Берц тотчас проснулся, зевнул и потер ладошки.
— Это правильно, — согласился он. — В километре отсюда есть площадочка. Там и тормознешь.
После его слов машина сделалась послушной, как и раньше.
На площадочке их ожидало придорожное кафе со стоянкой для машин. Вкусно пахло жареными сосисками.
— Вообще-то я пить не хочу, — признался Федор. — Хотел остановиться.
Он помолчал и добавил:
— Я, конечно, понимаю, что с тобой лучше не спорить, боком выйдет, но как-то, знаешь ли, боязно.
— Что тебе боязно? — вновь зевнув, осведомился Берц. — Боязно через месяц вернуться богатым? Здесь ты на хорошую пенсию не заработаешь, уж поверь мне. Или боязно, что тебя будет искать хозяйка комнаты, которую ты снимаешь? Не будет, потому что твою квартплату получит по почте, причем с лихвой. Или боязно, что возникнет герр Аберт из банка, где ты взял кредит, а отдавать нечем?
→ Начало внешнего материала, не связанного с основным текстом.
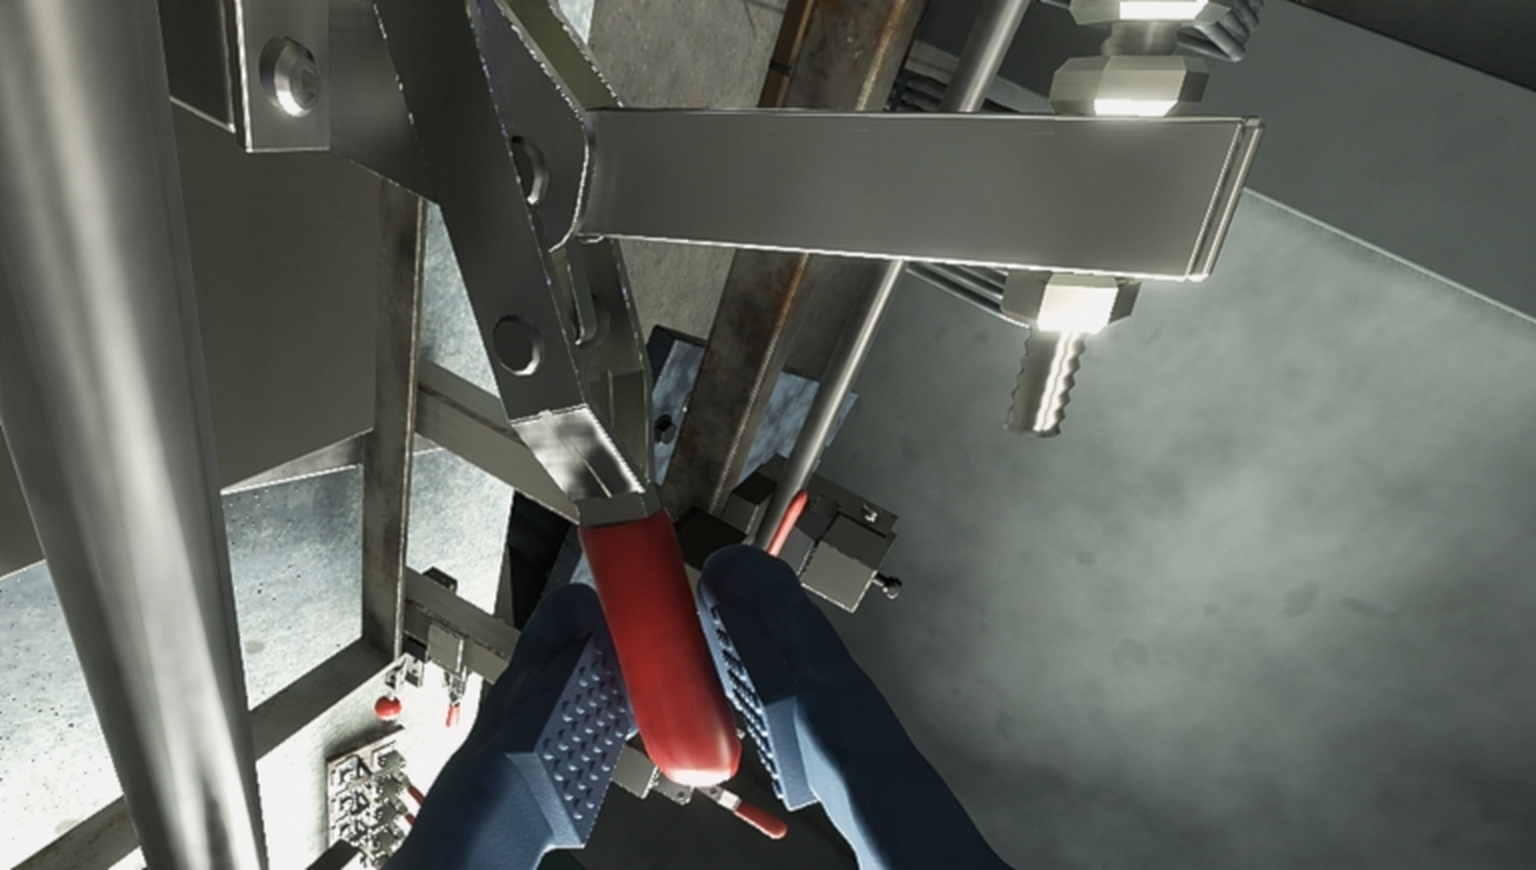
Уже не будет возникать, потому что кредит полностью погашен. Что боязно-то?
— А то, что ты, господин хороший, больно много про меня знаешь, — ответил Федор. — Я ведь личность серая, незаметная, обычный бомбила. На меня досье нету. Дальше: с двух ведер дорого вина ты, братан, совсем не закосел. А дорогое вино — оно крепкое, это не компотик за полста рублей в картонной коробке. А думаешь, я не видел это вороньё? Они такими стаями не летают, это перебор. Ты всего несколько часов в Мюнхене, а о тебе уже завтра будут все газеты писать. Борис Годунов, нафиг.
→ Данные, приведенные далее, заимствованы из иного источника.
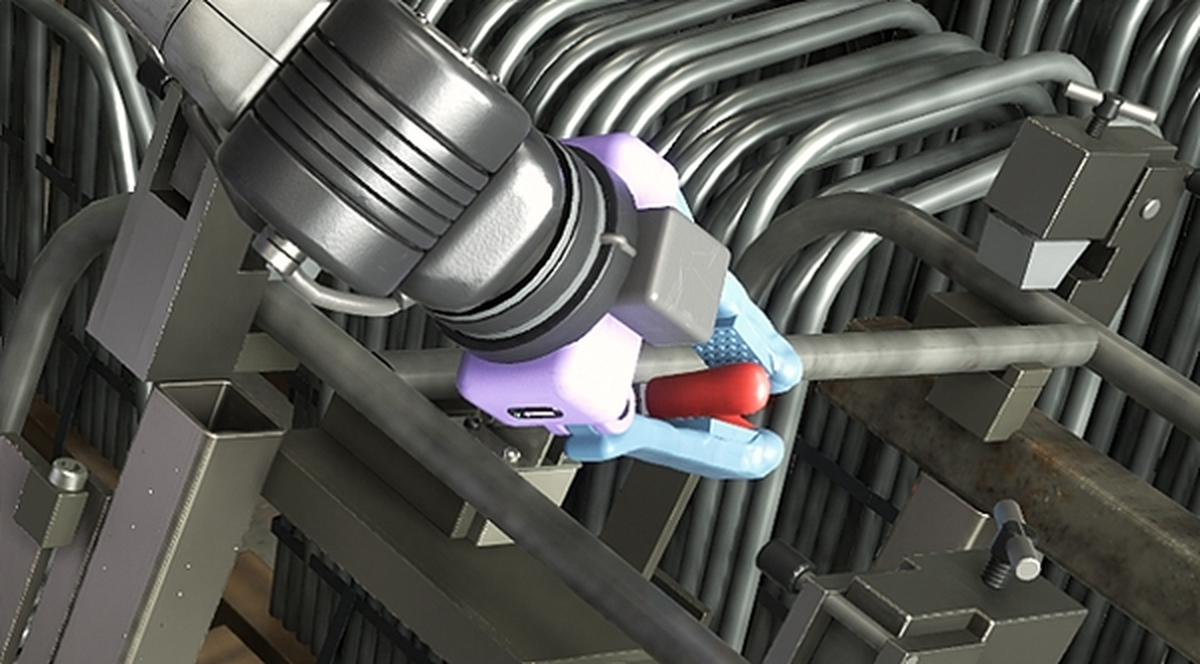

— Короче, Склифосовский, — дурашливо сказал Берц и весело подмигнул. — Кто не за нас, тот против нас. Соглашайся, брат, пока я добрый. Потом запросишься, да поздно будет.
— Куда я денусь? — вздохнув, произнес Федор.
— Ну и славно, — сказал Берц. — Здесь нас больше ничего не держит, всё доделает Тарнеголет. Винцо попьем уже дома.
Прямо перед машиной возник узкий, уходящий в темноту тоннель, но как ни темно было, Федор разглядел в конце тоннеля сисадмина Архаима в крохотных очках…
Фольксваген с русским благодетелем уехал. Странное дело, такой богач и в таком занюханном авто. Тарнеголет прекрасно разглядел его с балкона.
Утром ещё денег до следующего пособия оставалось чуть-чуть, хватало лишь на очередную замороженную курицу, которая была хороша в чесноке, а тут полон конверт евро, яйца, кольцо. С ума сойти! Зиновию Захаровичу хотелось петь и смеяться. Он прошелся по комнате гоголем, фыркая от счастья и раздувая ноздри. Вспомнил вдруг своё недавнее «Алилуйя! Покупаю весь город с потрохами», потом Гришино «Смело продавайте». Господи, в кои-то веки можно что-то дорого продать. Вперед, вперед. В миллионеры.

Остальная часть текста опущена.